Ha hecho viento estos días. Tanto aire que se ha llevado algo de cordura. Lo que el viento se llevó difícilmente lo recuperaremos algún día. Pero estuvo ahí. Floyd quería emocionar al mundo cuando jugaba al baloncesto aún en el bachillerato en Houston. Probablemente le dijo aquello que he leído en la prensa a los dos amigos con los que salía del instituto pensando en ser como Michael Jordan, aunque su volumen muscular le hacía más adecuado para otra posición y no para volar como el superhéroe negro de los Chicago Bulls en la cancha. Muchos años más tarde y algunos sueños destrozados después, lo que le voló fue el cerebro por falta de aire en Minneapolis, aplastado bajo la rodilla de un policía que, quizá, con 18 años también quería emocionar al mundo y terminó convertido en un cacho de carne que presuntamente asesinó durante nueve minutos a un hombre suplicante.

Ambos han emocionado al mundo. Uno de manera dramática y triste y heroica, a su pesar. El otro de manera terrible y asfixiante e intolerable, a voluntad propia. La cortedad, el fracaso, la ignorancia, las frustraciones, la inseguridad y el odio son gasolina social y ropa sucia escondida en la mente por muy vestida que esté por el uniforme, el maquillaje, la toga, la máscara.
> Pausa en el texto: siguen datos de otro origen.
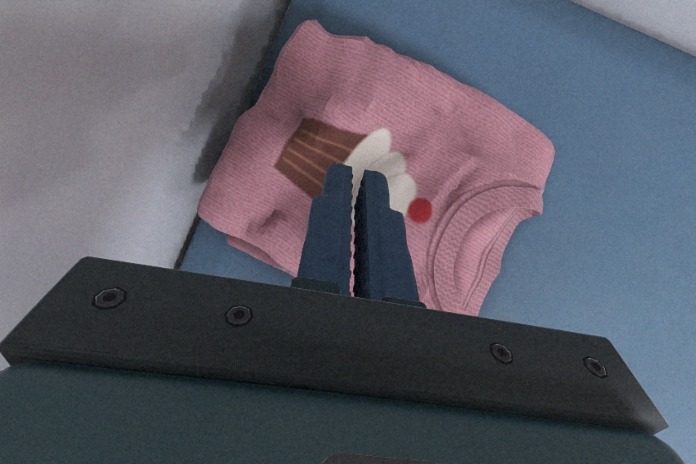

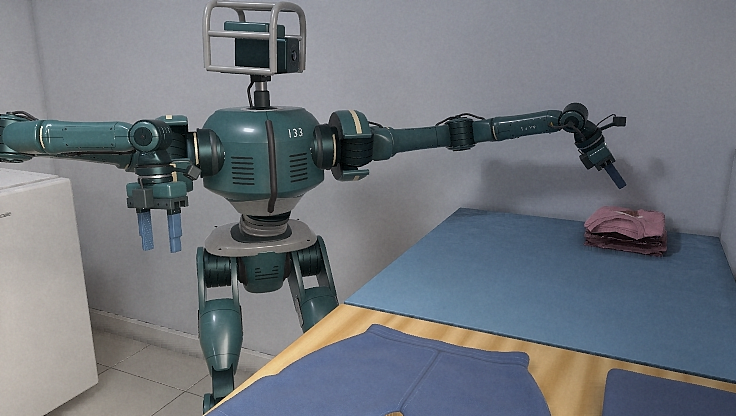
La batidora hace tiempo que no puede parar su marcha rápida. Y nadie sabe o quiere arreglarla hasta que el motor se queme. No falta mucho. Trump, Bolsonaro, Duterte son imposibles que se han convertido en realidad. Son el síntoma más irreversible de que los sistemas, cansados, no pueden contener la pandemia. Tampoco la del Covid.
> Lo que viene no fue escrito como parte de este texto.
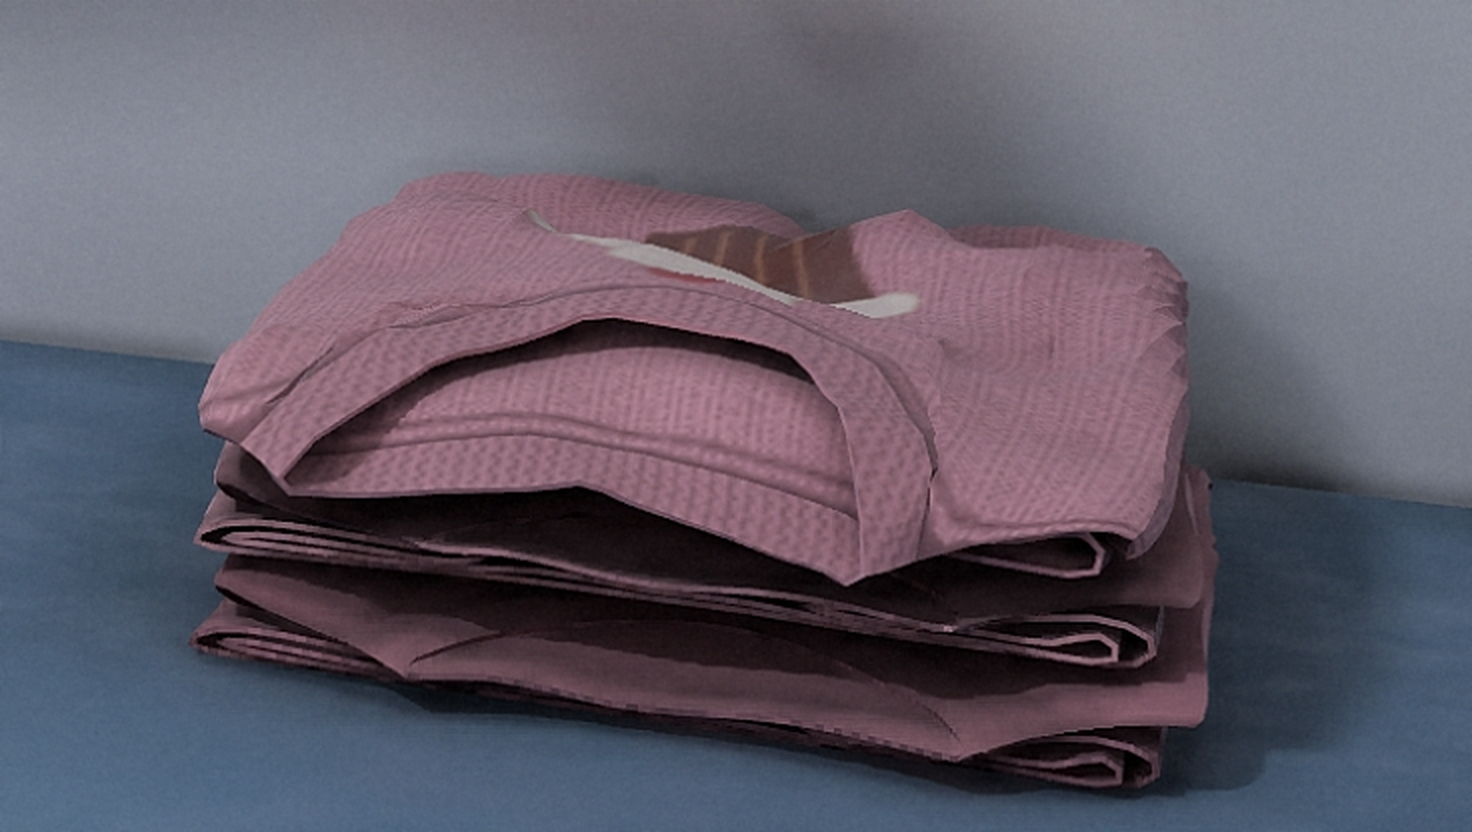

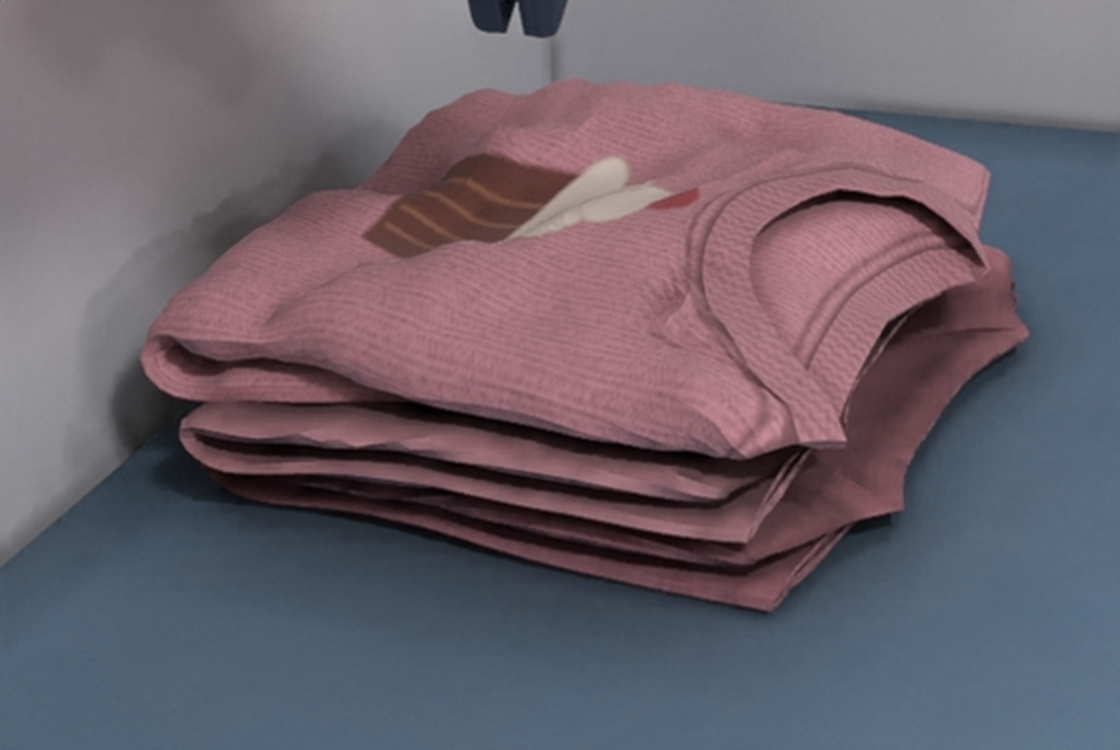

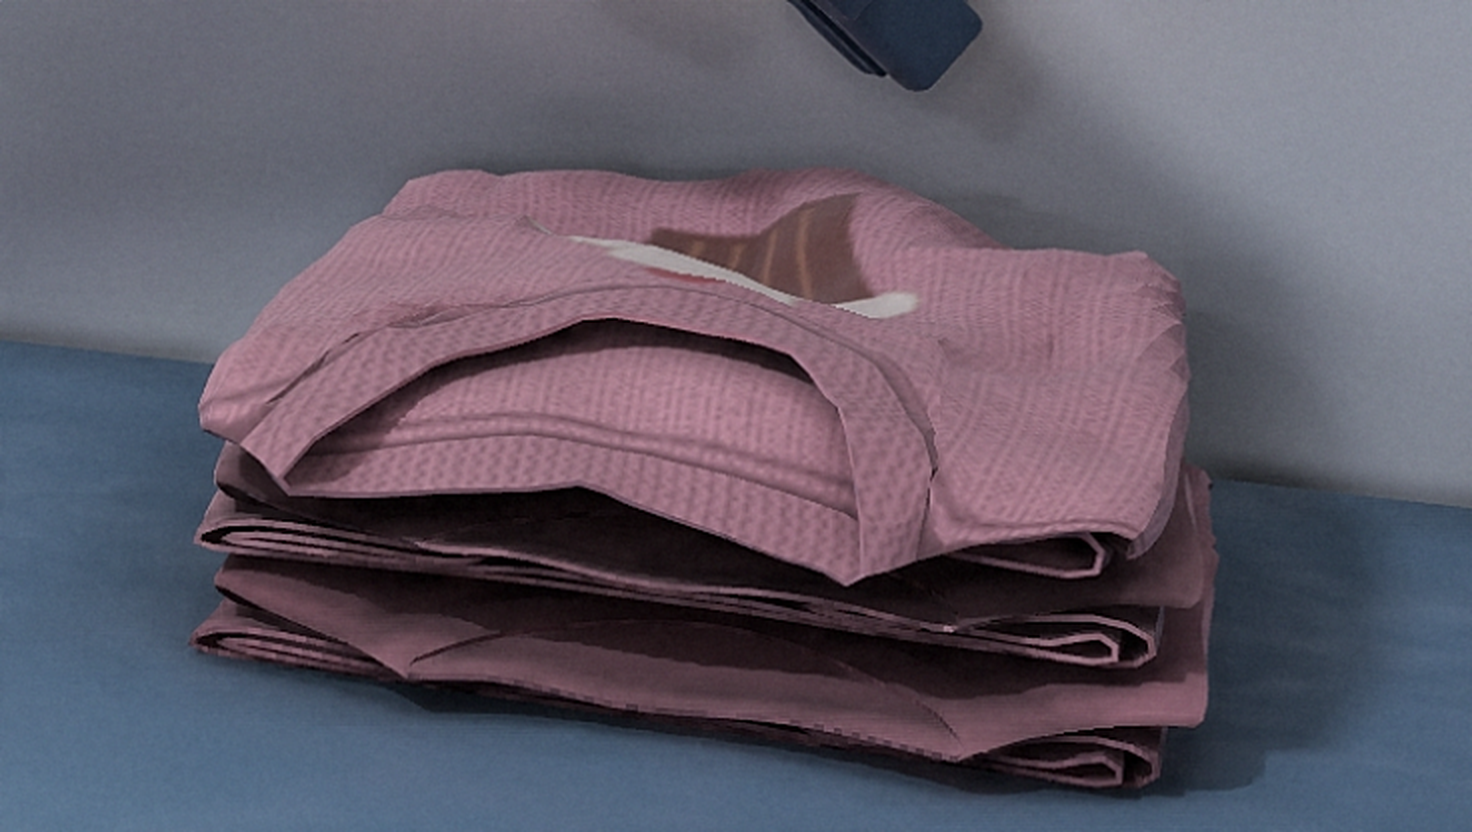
En el mejunje de lo correcto y lo incorrecto, de quienes defienden como vociferantes burgueses investidos de revolucionarios a quienes en otros países siguen muriendo, a esas pobres mujeres; a esas personas negras, latinas, asiáticas; a esos homosexuales y disidentes que matan sólo por serlo, a quienes defienden en casa, sin salir del abrazo protector de la occidentalidad, la confusión está empezando a barrer lo sensato, la libertad y esa otra manera de respirar que favorece la Cultura volviendo a la censura en nombre del paternalismo moderno, de la defensa de quien, en realidad, no necesita semejante protección, y de la indefensión de quien, luego, atrapado en el foco del conflicto más descarnado y real, nadie defiende. Nadie duda de la buena voluntad, pero a ésta se está sumando el sectarismo y cierta presunción de infalibilidad que invalida al otro por sobreprotección o mandato.

'Lo que el viento se llevó' es una gran película -como otros clásicos que deben ser mirados en sus contextos y que hoy podrían ser diseccionados con el bisturí de la censura alegando su incorrección al ser revisados por machismo, alcoholemia, tabaquismo, antisemitismo o indiofobia- Es un peliculón de O'Selznick y Víctor Fleming (y también un poco Cukor y un poco Sam Wood, en fin, una historia€), con una maravillosa música de Max Steiner y con una formidable Hattie Mcdaniel, que se llevó el primer Oscar a una actriz negra aunque tuviera que sentarse aparte del elenco por negra; con una inquietantemente frágil Vivien Leigh, una delicadamente fuerte Olivia de Havilland, un bondadoso y algo tontorrón Leslie Howard o un tipo noble y sinvergüenza como Clark Gable. La defiendo, aunque se intente ahora censurarla. Y a Dios pongo por testigo que no sólo no soy racista por defenderla, sino que empeño mi palabra contra el monstruo blanco que encapucha sus neuronas y enciende la antorcha para arrasar la bondad y la inteligencia y la igualdad de derechos en las que creo, también yo, para respirar.